Tag Archives: Alex Pangman
Virtuoso Performances Bring Benny Goodman To Life

Review by Bill Monahan of Benny Goodman Tribute at Meaford Hall
While the audience was a fairly mature crowd at Saturday night’s Benny Goodman tribute at Meaford Hall, it’s doubtful that anyone there was old enough to have experienced the thrill of dancing to his music when it was new. It was back in the mid-1930’s, almost a century ago, that Benny Goodman and his orchestra brought jazz to the mainstream with swing music. Without the social context that created a sense of excitement over the original orchestra the music inevitably takes on an aspect of a museum piece. But it is filled with such vivacity and excitement it is hard to think of this music as a relic. Especially when it is performed at the level of the musicians in Ross Wooldridge’s band, who pulled out all the stops and created a bouncing energetic performance with some impressive playing.

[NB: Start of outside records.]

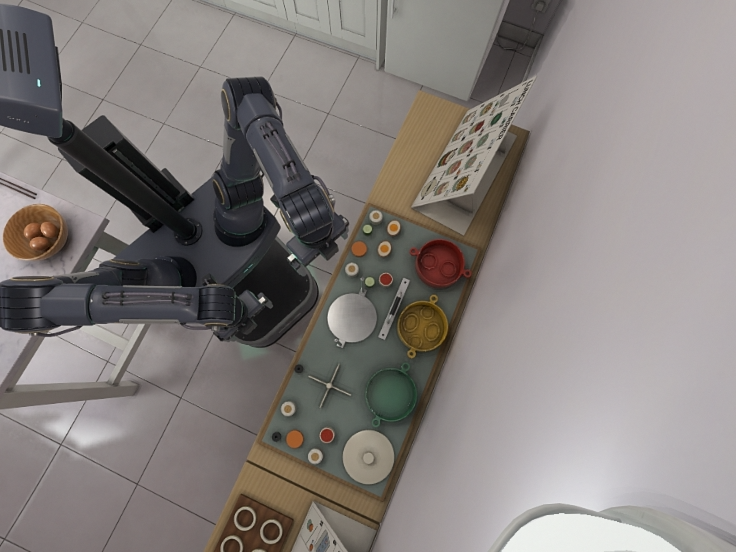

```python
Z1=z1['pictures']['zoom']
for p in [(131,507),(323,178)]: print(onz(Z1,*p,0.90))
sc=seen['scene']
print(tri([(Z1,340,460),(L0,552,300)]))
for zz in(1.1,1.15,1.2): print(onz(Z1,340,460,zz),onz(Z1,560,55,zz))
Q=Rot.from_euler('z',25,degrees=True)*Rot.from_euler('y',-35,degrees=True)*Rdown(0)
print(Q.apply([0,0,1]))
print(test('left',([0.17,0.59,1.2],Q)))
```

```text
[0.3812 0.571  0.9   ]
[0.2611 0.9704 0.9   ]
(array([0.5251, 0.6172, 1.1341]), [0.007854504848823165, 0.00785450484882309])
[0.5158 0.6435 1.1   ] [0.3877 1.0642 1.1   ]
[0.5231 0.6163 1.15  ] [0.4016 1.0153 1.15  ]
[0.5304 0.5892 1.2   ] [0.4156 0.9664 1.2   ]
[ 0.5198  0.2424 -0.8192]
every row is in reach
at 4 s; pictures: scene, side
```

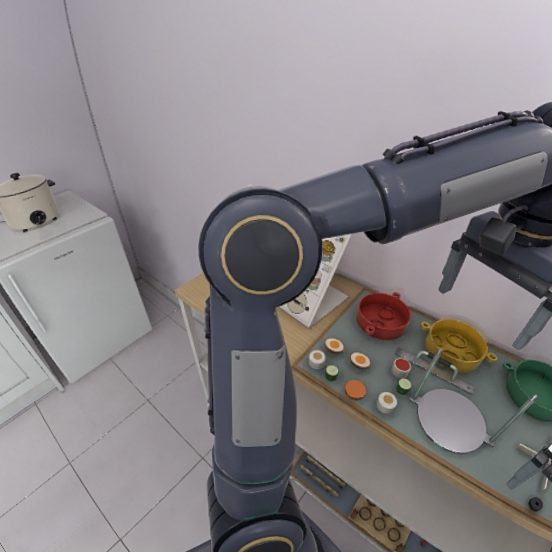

A musician has to have pretty good chops to play this music. It is full of rapid fire arpeggios and polyrhythms that only the best players can pull off. Ross Wooldridge has that level of players in his band.
It was a sextet, reproducing the music of Goodman’s small groups. His big band hits like “Christopher Columbus” and “Sing, Sing Sing” were not included because they were part of a different Goodman configuration. The various small groups that Goodman formed have staked a place in history because they were integrated when such a thing was unheard of (and illegal), mixing the very best of black and white musicians, but more significant than that was the fact that his small groups contained some of the most innovative and accomplished jazz players the world had seen, names that have gone down in history. For a modern group of players to reproduce the music of these innovators from a bygone era is a challenge that few performers could pull off. This group not only met the challenge they played in a way that, had the audience been twenty years younger, would have had everyone jumping in the aisles.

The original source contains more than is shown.